Comparison of the compression strength (perpendicular or parallel to the grain) of Pinus densiflora wood blocks subjected to treatment with selected Streptomyces spp. for 120 days after inoculation with Gloeophyllum trabeum. Means with the same letter on the bar are not significantly different based on Tukey’s honestly significance difference test (p = 1.708e−05 and 2.536e−05 at 95% confidence interval for compression strength perpendicular and parallel to the grain, respectively).

Comparison of the bending strength of Pinus densiflora wood blocks treated with the selected Streptomyces spp. for 120 days after inoculation with Gloeophyllum trabeum.

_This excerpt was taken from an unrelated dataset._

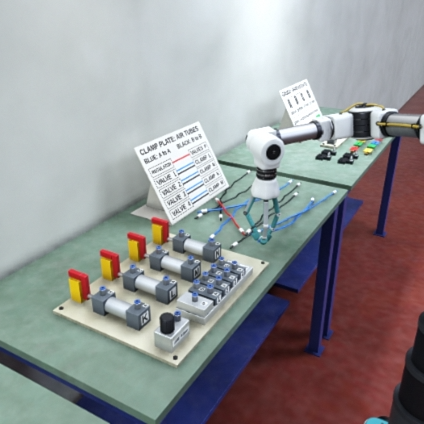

Means with the same letter on the bar are not significantly different, based on Tukey’s honestly significance difference test (p = .017 at 95% confidence interval).

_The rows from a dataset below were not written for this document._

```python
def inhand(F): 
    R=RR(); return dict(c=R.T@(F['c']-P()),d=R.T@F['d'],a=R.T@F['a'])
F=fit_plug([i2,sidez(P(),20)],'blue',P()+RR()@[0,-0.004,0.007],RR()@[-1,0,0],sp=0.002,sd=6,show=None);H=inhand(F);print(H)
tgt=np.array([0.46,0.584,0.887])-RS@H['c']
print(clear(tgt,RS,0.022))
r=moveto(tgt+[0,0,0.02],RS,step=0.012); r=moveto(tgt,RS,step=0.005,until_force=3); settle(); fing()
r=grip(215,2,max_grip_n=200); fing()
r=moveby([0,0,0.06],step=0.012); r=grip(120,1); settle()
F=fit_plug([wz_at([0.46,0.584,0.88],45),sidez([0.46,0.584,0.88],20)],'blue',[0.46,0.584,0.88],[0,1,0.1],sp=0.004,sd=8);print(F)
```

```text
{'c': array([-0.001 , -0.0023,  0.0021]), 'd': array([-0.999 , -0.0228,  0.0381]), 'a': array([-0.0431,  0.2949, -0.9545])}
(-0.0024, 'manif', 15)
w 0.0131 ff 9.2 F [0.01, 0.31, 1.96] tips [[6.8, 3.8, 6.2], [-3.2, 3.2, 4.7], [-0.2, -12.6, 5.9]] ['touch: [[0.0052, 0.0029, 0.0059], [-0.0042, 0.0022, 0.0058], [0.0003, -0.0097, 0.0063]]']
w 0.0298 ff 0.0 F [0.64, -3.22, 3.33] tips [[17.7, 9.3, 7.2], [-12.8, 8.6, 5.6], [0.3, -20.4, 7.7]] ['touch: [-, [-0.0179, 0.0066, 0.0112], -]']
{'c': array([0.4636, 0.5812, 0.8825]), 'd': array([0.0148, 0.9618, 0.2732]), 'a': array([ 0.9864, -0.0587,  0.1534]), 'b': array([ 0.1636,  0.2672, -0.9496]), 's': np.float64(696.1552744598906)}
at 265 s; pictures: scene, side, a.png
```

Changes in chemical properties

Cellulose deconstruction rate was higher in wood blocks treated with the selected Streptomyces spp. except for those treated with Streptomyces sp. 1 (TPML 13102), as observed in the analyses of changes in chemical properties, including lignin and holocellulose, at 120 days after the inoculation of wood blocks with G. trabeum (Figure 4). The average amounts (%) of lignin and holocellulose retained in wood blocks were 50.1% and 121.2%, respectively, after treatment with Streptomyces sp. 1 (TPML 13102) compared with 30.2% and 116.5% in the control.

Figure 4.

Analysis of changes in the chemical components, including lignin and holocellulose, at 120 days after inoculation with Gloeophyllum trabeum on the wood block of Pinus densiflora treated with the selected Streptomyces spp. (p < 2e−16 at 95% confidence interval).

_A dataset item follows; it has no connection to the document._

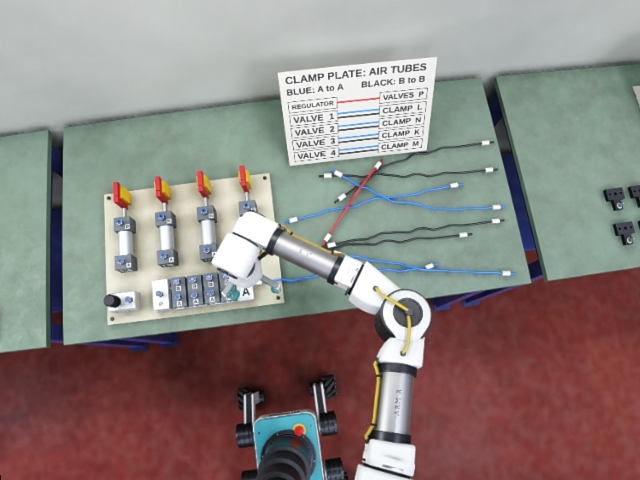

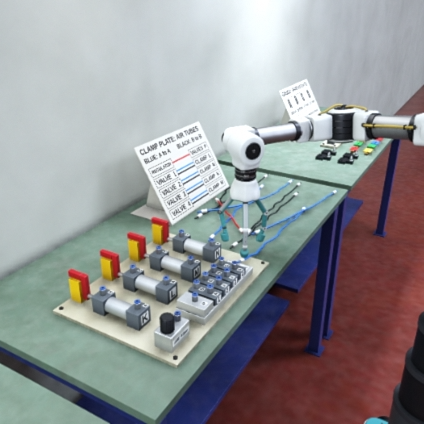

The wood blocks treated with Streptomyces sp. 1 that showed high-antifungal activity against G. trabeum were subjected to histological evaluation using SEM. The cell wall fiber of the wood blocks from the control group became thinner due to fungal attack, indicative of the degradation of the cell wall polymers by the inoculum. In addition, the tracheid collapsed in wood blocks from the control group. However, this tendency was not observed from the wood blocks treated with Streptomyces sp. 1 (TPML 13102) (Figure 5).

Figure 5.

Scanning electron micrographs (×150, ×1000, and ×5000) of cross-sections of Pinus densiflora specimens at 120 days after its inoculation with Gloeophyllum trabeum. Blocks treated with Streptomyces sp. 1 (A–C) and the non-treated controls (D–F). (A, D) bar 200 μm; (B, E) bar 20 μm; (C, F) bar 10 μm.

G. trabeum is one of the brown rot fungi of ecological importance, as it plays a significantly important role in biomass recycling and soil fertility in forest ecosystems [43,44]. In addition, it is an economic concern, as it causes the most prevalent and destructive type of wood deterioration arising from the rapid structural failure [45]. We observed that the selected strain, Streptomyces sp. 1, successfully protected the wood from decay inflicted by the brown rot fungus, G. trabeum, as observed through mechanical, chemical, and histological properties.

Efforts are underway to explore alternatives for the use of chemical biocides due to increased concern over the environmental side-effects, as well as associated legislative constraints with the use of some chemical treatments. Our results suggest that Streptomyces sp. 1 is a promising biological control agent given the fact that it exhibits strong antagonism toward WDF, especially G. trabeum. Although modes of antagonism of Streptomyces sp. 1 against G. trabeum are remained uncovered, this strain may be a likely source of a large number of bioactive compounds.